Les cinq jeunes hommes impliqués dans cette affaire ont tous été admis à l’hôpital Candos, vendredi après-midi, avant de rentrer chez eux le mardi 24 avril. En cherchant le nirvana, ils auraient pu atteindre l’enfer s’ils n’avaient pas été pris en charge à temps.
En savoir plus sur l’Artane
Il est important de savoir que l’Artane est une drogue antispasmodique qui est prescrite contre la maladie de Parkinson, ou contre les effets secondaires causés par la prise de certains tranquillisants. Mais ce comprimé est largement détourné de sa première utilité et est considéré comme l’ecstasy des pauvres. Consommé avec de l’alcool et/ou du cannabis, il donne un sentiment de toute puissance. Il augmente aussi le rythme cardiaque et peut causer un infarctus et plonger celui qui le consomme dans le coma.
Imran Dhannoo du Centre Idrice Goomany : «Il y a un rajeunissement des consommateurs de drogues»
Il dresse un tableau plutôt noir concernant la consommation de la drogue chez les jeunes. Lui, c’est Imran Dhannoo, directeur du Centre Idrice Goomany, qui affirme qu’«il y a un rajeunissement des consommateurs de drogues». Selon lui, ces deux dernières années, beaucoup plus de jeunes âgés entre 15-24 ans sont venus au centre pour des traitements. «Il y a un changement dans le profil des consommateurs. Ils sont de plus en plus jeunes et viennent non seulement des villes mais aussi des régions rurales. Ils s’injectent non seulement du Subutex ou de l’héroïne dans les veines mais ont recours à des psychotropes qui soignent les troubles de dépression, entre autres. C’est la nouvelle tendance actuellement», fait-il ressortir.
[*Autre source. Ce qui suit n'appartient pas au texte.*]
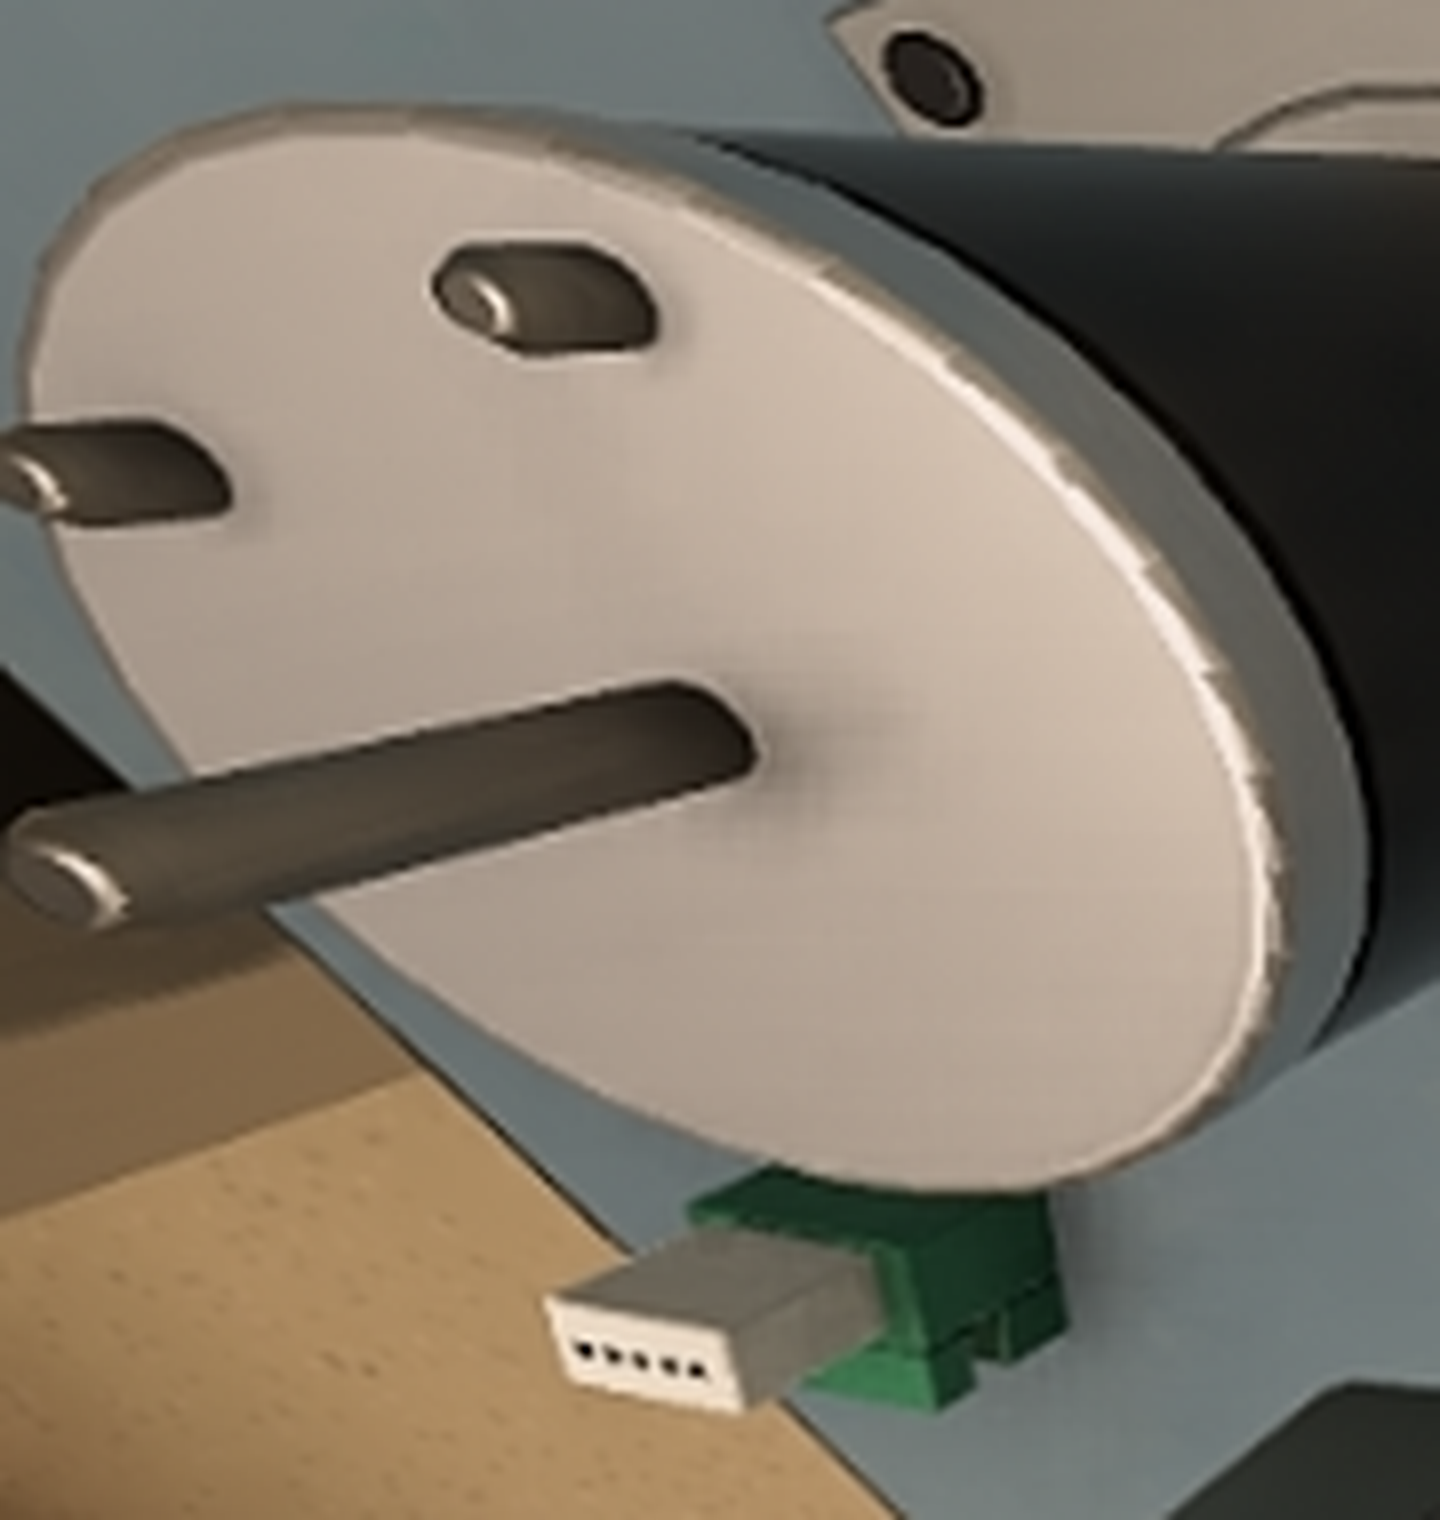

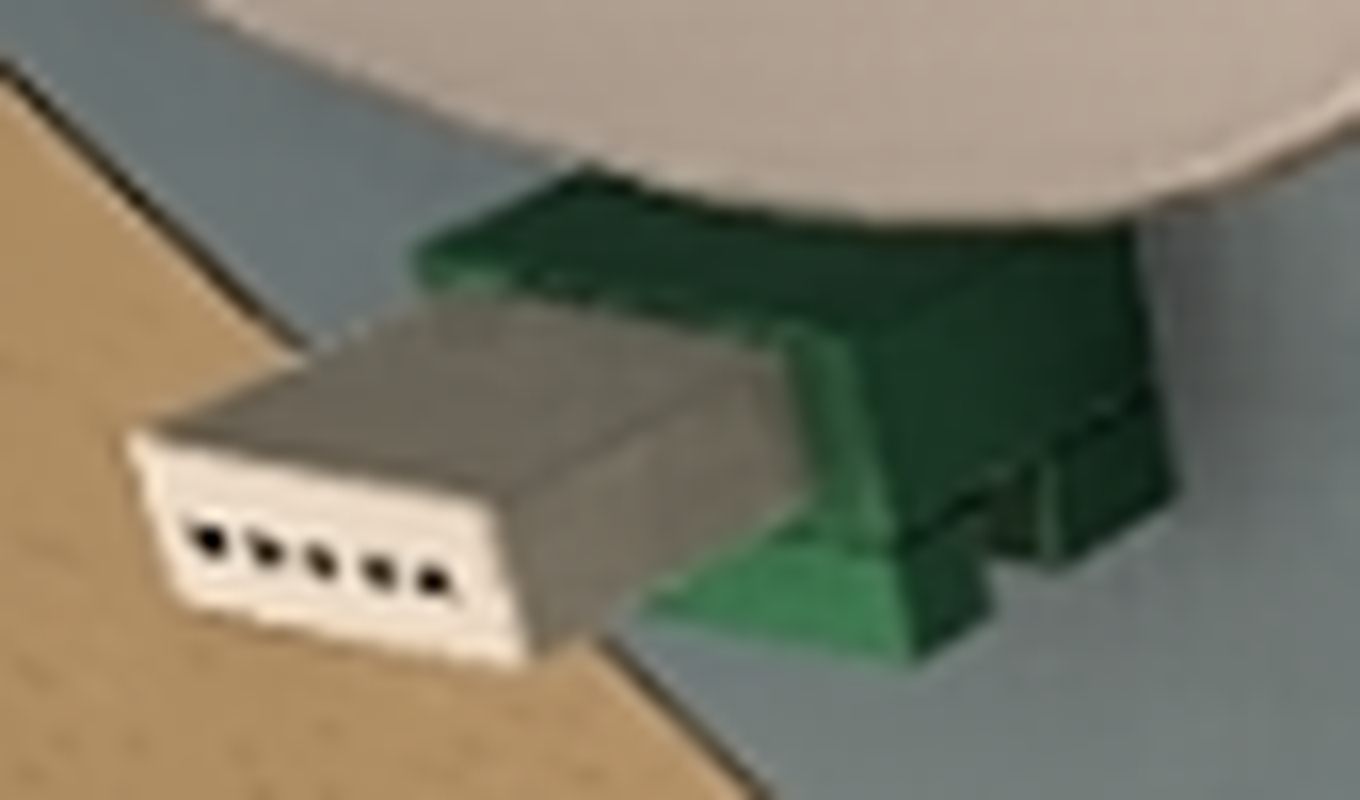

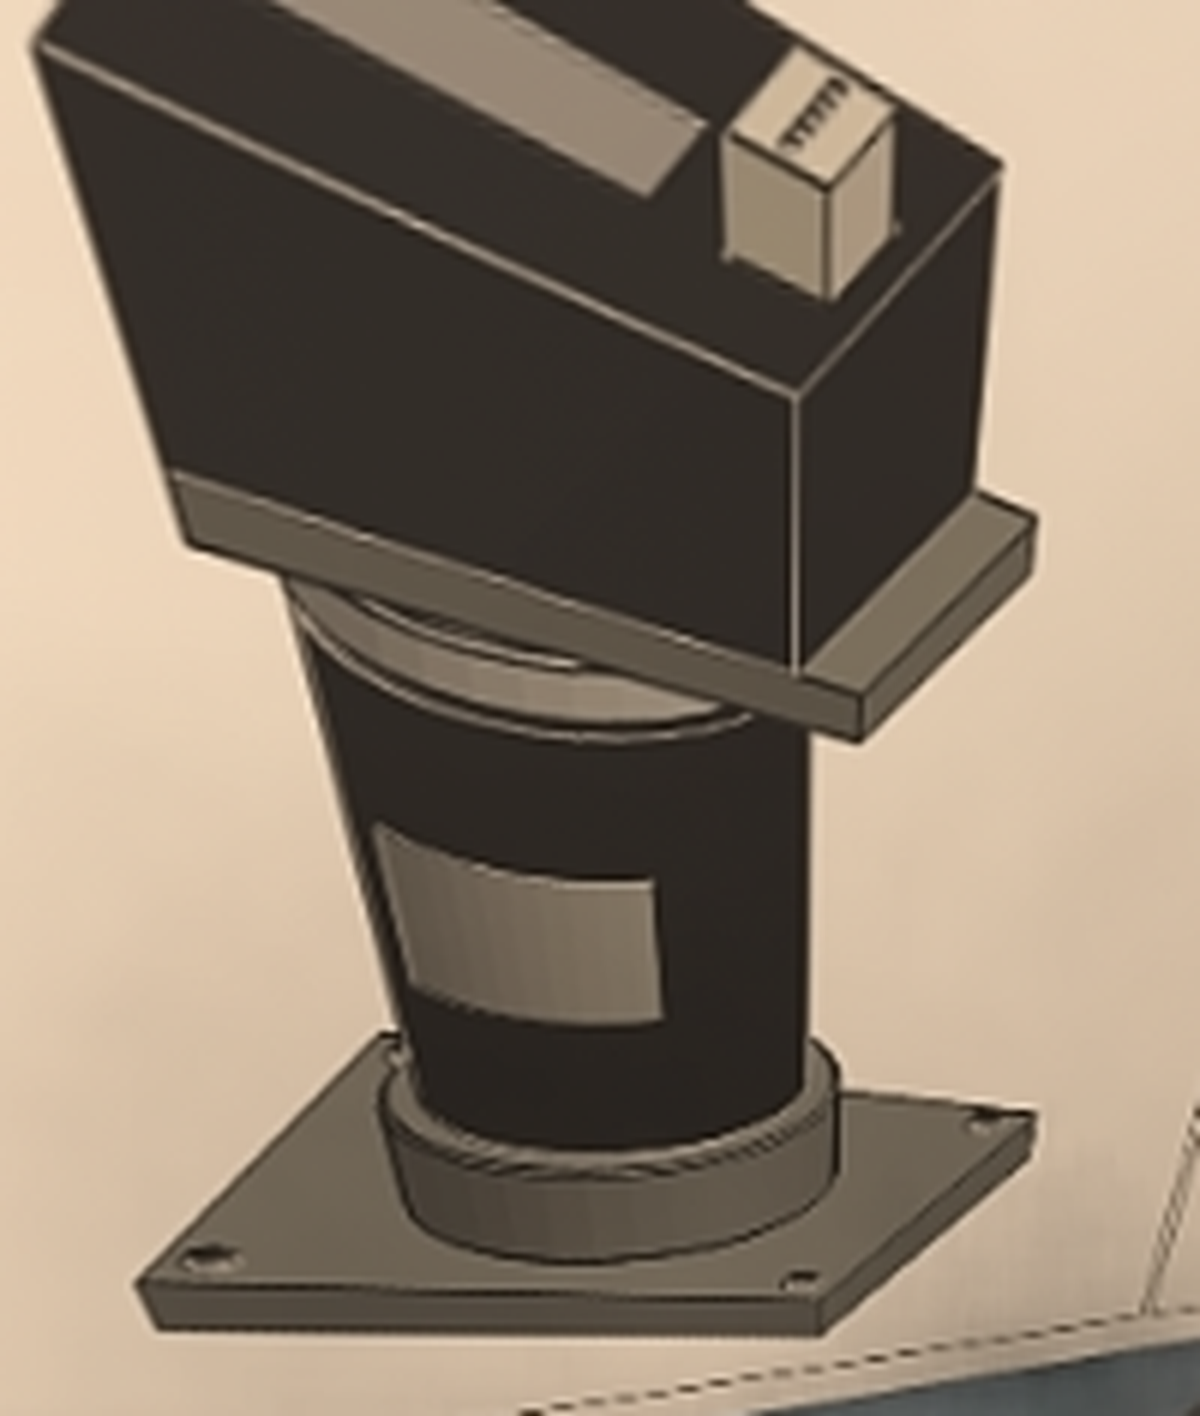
Imran Dhannoo précise par ailleurs que l’on peut se procurer ces médicaments uniquement sur prescription médicale mais que l’on peut obtenir ce genre de pilule illégalement au marché noir. «La situation est telle quelle. On donne rendez-vous aux jeunes le 26 juin pour une journée de sensibilisation. Le lieu sera communiqué ultérieurement. Cela s’inscrit dans le cadre de la Journée internationale contre l’abus et le trafic illicite des drogues.»